Eventually, he’ll make the choice to meet a local girl and then this one will get blocked as she should

noidea69 · 16/12/2025 11:12

Obviously telling him not to go/hide passport is the sensible thing to do. She is a lunatic and the brother gun comment is final straw.

But what you really need to go is get him to download tinder/bumble etc and get him to meet someone new. I'm going to guess that this is his first proper "relationship" and he is scared of being on his own.

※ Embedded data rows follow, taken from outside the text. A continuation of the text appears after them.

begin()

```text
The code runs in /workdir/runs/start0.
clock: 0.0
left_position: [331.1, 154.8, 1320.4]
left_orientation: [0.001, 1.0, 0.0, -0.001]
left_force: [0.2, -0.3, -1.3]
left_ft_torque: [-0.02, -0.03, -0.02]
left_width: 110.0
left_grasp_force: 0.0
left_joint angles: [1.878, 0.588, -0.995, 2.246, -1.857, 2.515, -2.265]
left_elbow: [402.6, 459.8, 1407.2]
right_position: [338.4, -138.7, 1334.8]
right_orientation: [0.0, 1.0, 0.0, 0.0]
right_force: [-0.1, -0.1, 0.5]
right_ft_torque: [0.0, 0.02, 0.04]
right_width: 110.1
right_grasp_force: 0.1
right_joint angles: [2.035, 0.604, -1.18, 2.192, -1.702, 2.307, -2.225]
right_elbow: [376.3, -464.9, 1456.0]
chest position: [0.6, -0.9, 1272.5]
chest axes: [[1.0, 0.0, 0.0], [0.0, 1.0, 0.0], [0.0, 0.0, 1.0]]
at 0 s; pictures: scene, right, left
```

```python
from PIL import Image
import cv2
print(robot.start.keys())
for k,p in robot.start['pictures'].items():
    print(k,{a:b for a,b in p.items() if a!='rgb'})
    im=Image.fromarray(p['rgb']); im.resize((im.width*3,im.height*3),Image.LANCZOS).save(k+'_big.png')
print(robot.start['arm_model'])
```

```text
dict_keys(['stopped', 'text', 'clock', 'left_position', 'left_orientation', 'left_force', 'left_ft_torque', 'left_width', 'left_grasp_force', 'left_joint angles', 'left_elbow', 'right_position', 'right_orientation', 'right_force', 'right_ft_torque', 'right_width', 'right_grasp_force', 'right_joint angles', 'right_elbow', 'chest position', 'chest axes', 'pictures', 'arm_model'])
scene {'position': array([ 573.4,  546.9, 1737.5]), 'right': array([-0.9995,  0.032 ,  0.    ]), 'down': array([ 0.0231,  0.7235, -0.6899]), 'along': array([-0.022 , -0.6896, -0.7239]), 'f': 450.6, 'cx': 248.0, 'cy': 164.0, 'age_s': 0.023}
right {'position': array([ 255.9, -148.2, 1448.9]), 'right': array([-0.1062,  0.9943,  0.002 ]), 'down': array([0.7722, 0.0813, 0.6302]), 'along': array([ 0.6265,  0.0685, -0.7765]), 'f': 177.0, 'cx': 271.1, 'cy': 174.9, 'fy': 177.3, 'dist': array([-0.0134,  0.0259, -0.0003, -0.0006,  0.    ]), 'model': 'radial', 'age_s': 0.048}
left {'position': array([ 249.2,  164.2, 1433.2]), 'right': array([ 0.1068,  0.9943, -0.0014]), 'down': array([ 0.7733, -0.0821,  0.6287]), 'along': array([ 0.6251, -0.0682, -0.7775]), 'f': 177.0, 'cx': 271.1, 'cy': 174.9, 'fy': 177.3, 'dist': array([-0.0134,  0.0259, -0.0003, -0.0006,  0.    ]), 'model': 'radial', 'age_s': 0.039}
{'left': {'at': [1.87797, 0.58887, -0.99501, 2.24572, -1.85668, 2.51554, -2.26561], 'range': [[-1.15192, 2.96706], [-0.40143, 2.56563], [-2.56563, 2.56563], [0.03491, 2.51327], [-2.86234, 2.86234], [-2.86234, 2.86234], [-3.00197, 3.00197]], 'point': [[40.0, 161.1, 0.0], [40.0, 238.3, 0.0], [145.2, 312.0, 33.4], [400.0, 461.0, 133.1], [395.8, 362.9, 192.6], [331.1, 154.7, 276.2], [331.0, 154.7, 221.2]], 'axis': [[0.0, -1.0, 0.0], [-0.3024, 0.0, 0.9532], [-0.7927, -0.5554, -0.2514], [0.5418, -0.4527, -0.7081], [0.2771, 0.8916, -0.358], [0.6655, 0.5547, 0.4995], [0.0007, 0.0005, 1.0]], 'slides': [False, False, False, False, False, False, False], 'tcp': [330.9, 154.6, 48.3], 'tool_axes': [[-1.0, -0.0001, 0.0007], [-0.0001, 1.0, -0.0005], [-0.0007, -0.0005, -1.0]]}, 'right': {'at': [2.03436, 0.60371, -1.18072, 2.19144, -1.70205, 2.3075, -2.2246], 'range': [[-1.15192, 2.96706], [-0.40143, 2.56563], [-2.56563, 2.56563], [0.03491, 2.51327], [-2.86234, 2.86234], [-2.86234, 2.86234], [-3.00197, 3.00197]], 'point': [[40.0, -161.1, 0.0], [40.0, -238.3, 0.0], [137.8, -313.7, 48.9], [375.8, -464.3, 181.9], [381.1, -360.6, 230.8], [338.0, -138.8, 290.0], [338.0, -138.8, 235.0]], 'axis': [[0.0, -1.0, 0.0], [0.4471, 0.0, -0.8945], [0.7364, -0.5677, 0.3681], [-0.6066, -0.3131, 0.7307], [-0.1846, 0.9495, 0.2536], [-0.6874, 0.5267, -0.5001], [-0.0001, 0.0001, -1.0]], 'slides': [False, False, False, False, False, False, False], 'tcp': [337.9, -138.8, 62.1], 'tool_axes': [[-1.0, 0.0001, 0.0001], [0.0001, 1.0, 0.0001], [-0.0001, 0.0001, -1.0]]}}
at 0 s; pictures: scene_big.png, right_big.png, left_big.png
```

Dreamerinme · 16/12/2025 11:13

Have you actually seen her on FaceTime, Zoom, Teams etc? What country does she live in?

There are domestic abuse charities and phone lines for men too so might be worth you or DH giving them a call if DS won’t.

Would a friend of his talk to him?

OneCheeryGoldMoose · 16/12/2025 11:15

Dreamerinme · 16/12/2025 11:13

Have you actually seen her on FaceTime, Zoom, Teams etc? What country does she live in?

There are domestic abuse charities and phone lines for men too so might be worth you or DH giving them a call if DS won’t.

Would a friend of his talk to him?

Yeah we have seen her and my son speaks to her mum when she's around too. She is a very real person, albeit an insane one. She's in America.

His friends tell him she is insane all the time.

OP posts:
NewtonsCradle · 16/12/2025 11:15

The solution is for him to shift his focus to women who are local and available. Criticising the only woman who shows him romantic attention won't work as he has no alternative ATM.

OneCheeryGoldMoose · 16/12/2025 11:17

noidea69 · 16/12/2025 11:12

Obviously telling him not to go/hide passport is the sensible thing to do. She is a lunatic and the brother gun comment is final straw.

But what you really need to go is get him to download tinder/bumble etc and get him to meet someone new. I'm going to guess that this is his first proper "relationship" and he is scared of being on his own.

He keeps saying all the girls on there are just looking for hookups and he wants a proper relationship. He's very much old school like his dad, he wants to find someone and settle down and have kids. We have gone blue in the face telling him there are 100 PERCENT girls like that. He goes to the gym and is conventionally good looking and 6ft and gets lots of attention so we really don't understand.